Но я жил, не боясь смерти. Если я погибну зав­тра, то жизнь будет продолжаться и без меня, без моего счастья или горя. Я не должен беспокоиться. Тысячи людей после меня будут готовы созидать, продолжать течение жизни, споря со своей участью.

Или же погибнут, так же как и я. От меня не зависе­ло, уйду ли я в могилу или нет. Я больше не чувство­вал страха смерти.

 

В полночь мы ушли подальше от передовой линии обороны, в долину, по которой протекал ру­чей. Замаскировали орудие и проспали несколько часов.

Проснулись среди трупов русских. Они лежа­ли повсюду: в траве, в ручье и на дороге. Молодые сильные мужчины лежали вместе со своим оружи­ем. Это были жертвы времени. Они теперь уже не были нашими врагами, мы больше не проклинали их за то, что они портили питьевую воду. Прошедшая гроза благоприятствовала разложению трупов. Но мы не обращали на это внимания, умывались и уничтожали свои запасы еды.
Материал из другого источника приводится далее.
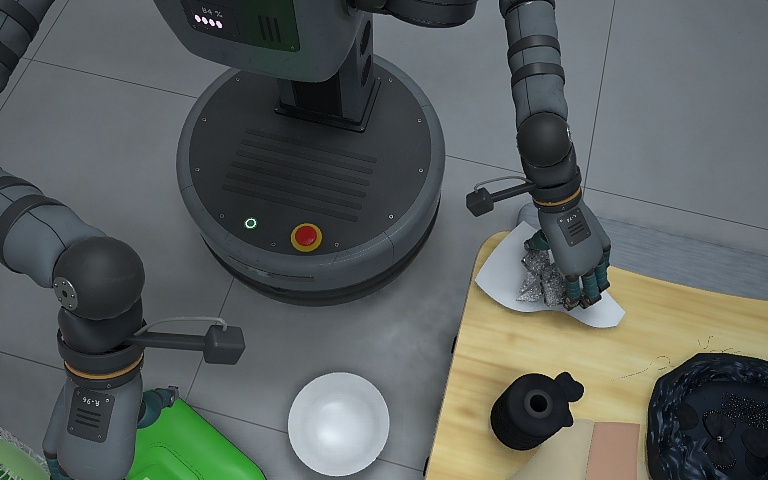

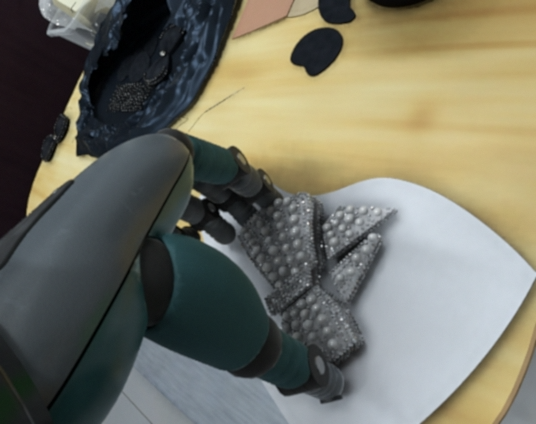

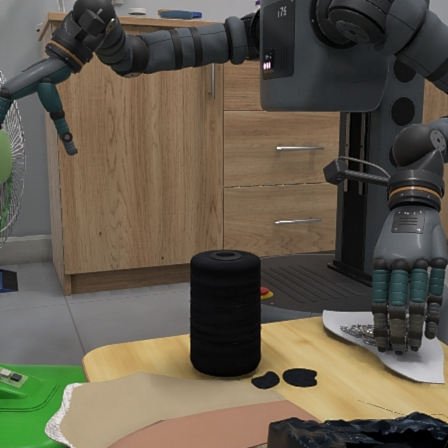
Но уже через два дня стали испытывать голод. Я посмотрел на себя в зер­кало и испугался. Три глубоких, крутых складки об­разовались на моем лбу, острые линии прорезались от ноздрей, мой рот побелел, стал бескровным. Я чувствовал дыхание смерти. Но, вероятно, мне было суждено на этот раз избежать ее.
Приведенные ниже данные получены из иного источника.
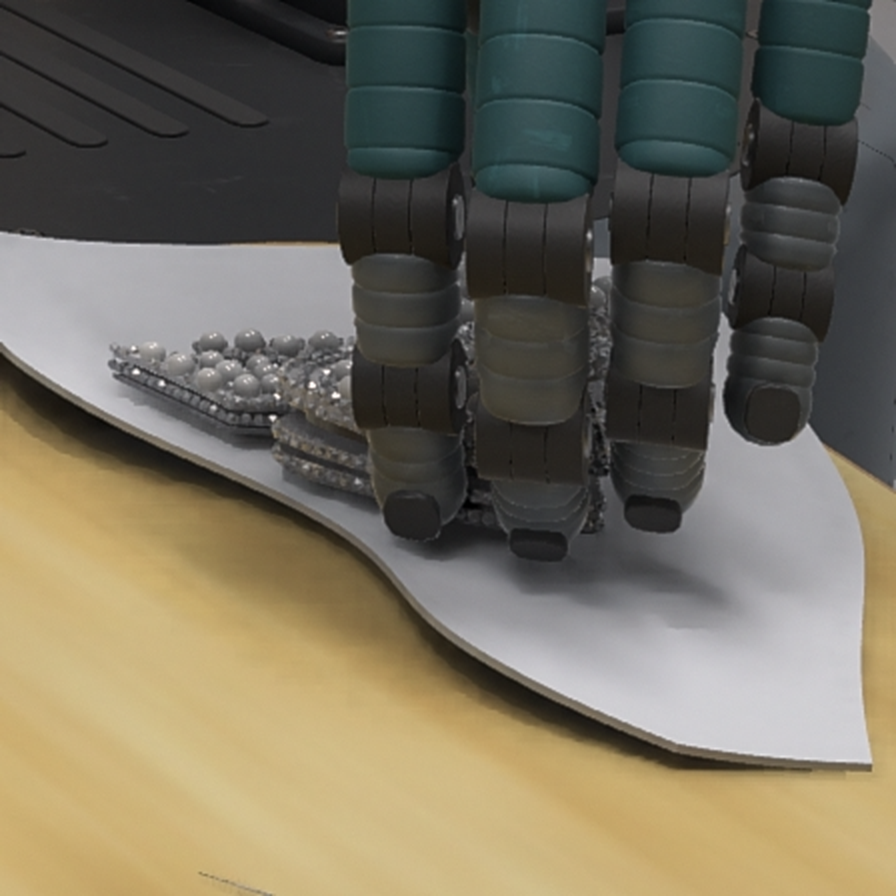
Запах тления висел над долиной. В наступив­шей темноте я отправился на разведку, чтобы вы­яснить, где проходит линия фронта и кто занима­ет территорию перед нами. Я шагал по пустынной деревенской улице. Собака следовала за мной, кошки орали в домах. Все вымерло, жители разбе­жались. Кое‑где в конюшнях еще остался умираю­щий с голоду скот. Сорняки заполонили сады, ово­щи и фрукты гнили.

Я проходил мимо изгородей и сожженных до­мов, ступая по ржаным колосьям и картофельной ботве, держа винтовку на изготовку. Ночная роса мочила сапоги и охлаждала руки. На мне не было каски, на моей шапке сверху маскировочной сетки застряли колосья и васильки.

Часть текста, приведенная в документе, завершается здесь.